Vier Jahre mussten Rüstungsindustrielle und Verbandsoffizielle auf die ILA-Show verzichten. Die im Zweijahrestakt stattfindende ILA ging coronabedingt letztmals 2018 über die Bühne. Damals noch mit 1.100 Ausstellern und ohne Besucherkontingente. Nun gibt es Einschränkungen als Folge der Inbetriebnahme des BER, da die zweite Start- und Landebahn nicht mehr für die ILA genutzt werden kann. »Aber wichtig ist uns vor allen Dingen die Qualität«, so ILA-Sprecherin Britta Wolters am Montag zu dpa.

Zählt dazu auch das Ziel, emmissionsfrei zu fliegen? Das soll bis 2050 passieren, darauf hatte sich der internationale Airline-Verband IATA im zurückliegenden Jahr verständigt. »Wir sind auf dem Weg dahin«, wurde Volker Thum, BDLI-Hauptgeschäftsführer, am Dienstag auf RBB 24 zitiert. Moderne Antriebe, synthetische Kraftstoffe – all das stehe momentan im Fokus der Branche. Kaum mehr als Luftnummern, befand Jonas Asal, Flugverkehrsreferent bei Robin Wood, am Mittwoch gegenüber jW. Denn: Die angepriesenen neuen Antriebstechnologien und avisierten Effizienzsteigerungen reichten längst nicht und kämen zu spät, um den Kohlendioxidausstoß signifikant zu senken. Asal: »Wirklich klimaneutral sind nur Flugzeuge, die nicht gebaut wurden.«

Der Trend indes sieht anders aus. Flugzeugproduzenten sind zuversichtlich, die Stimmung ist gut. Bei Airbus allemal. Die Billigairline Easyjet habe kürzlich mehr als 50 neue A 320 neo in Auftrag gegeben, berichtete das Handelsblatt am Mittwoch. Einen Tag zuvor hatte die Arbeitsgemeinschaft Deutscher Verkehrsflughäfen (ADV) die aktuellen Zahlen zu den hiesigen Drehkreuzen für den Mai dieses Jahres verkündet. Das Passagieraufkommen steigt wieder rasant, liegt bei rund 70 Prozent des Vorkrisenniveaus von 2019 – oder ist fünffach höher als im Vergleichszeitraum 2021.

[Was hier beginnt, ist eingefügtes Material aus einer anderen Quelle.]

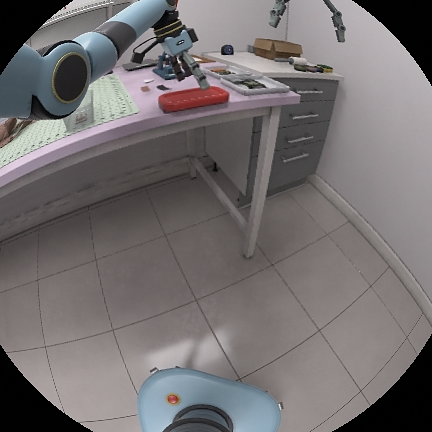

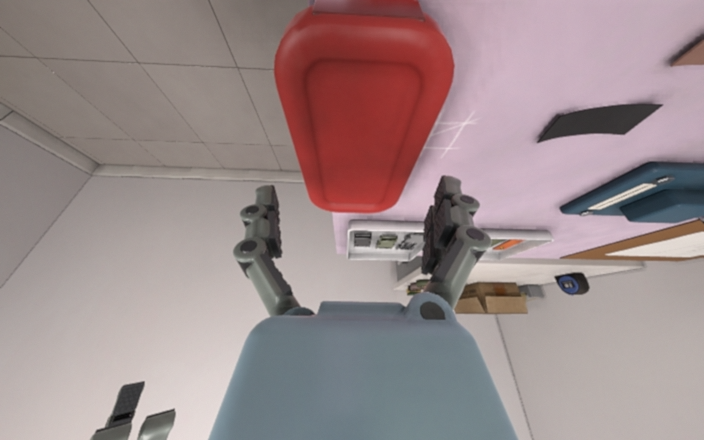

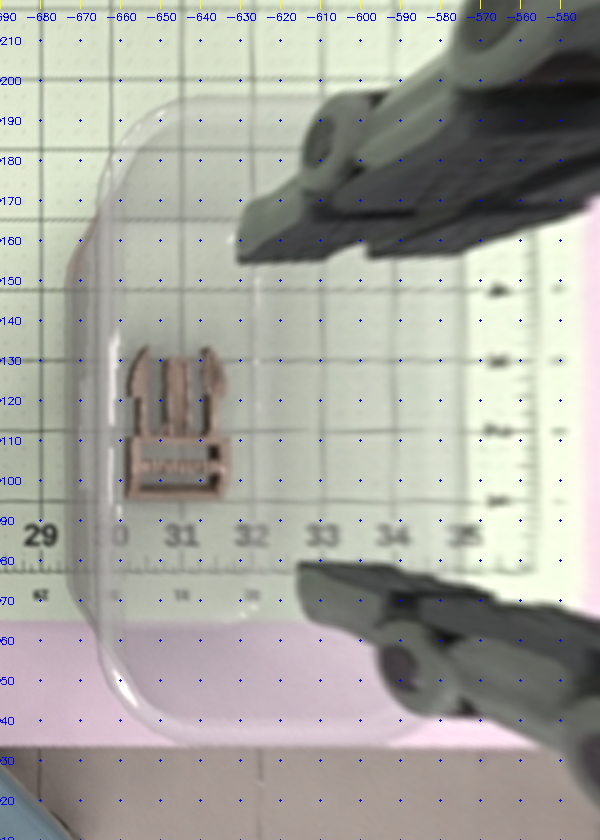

Aber noch etwas stört Asal: Die Industrie wolle das Gros der Emissionen auch künftig mittels sogenannter CO2-Kompensationsgeschäfte »neutralisieren«. Eine Art Etikettenschwindel, der mit Klimaneutralität nichts zu tun hat, wenn als vermeintlicher Ausgleich für den Flugverkehr ein paar Bäumchen gepflanzt werden. Statt dessen müssten jetzt politische Regulierungen her, betonte Asal. Welche? »Verbot von Kurzstreckenflügen, Einführung einer europäischen Kerosinsteuer, Schließung von Regionalairports und Stopp von Flughafenausbauten.« All das dürfte auf sich warten lassen. Das Bundesverkehrsministerium ließ eine jW-Anfrage dazu bis Redaktionsschluss unbeantwortet.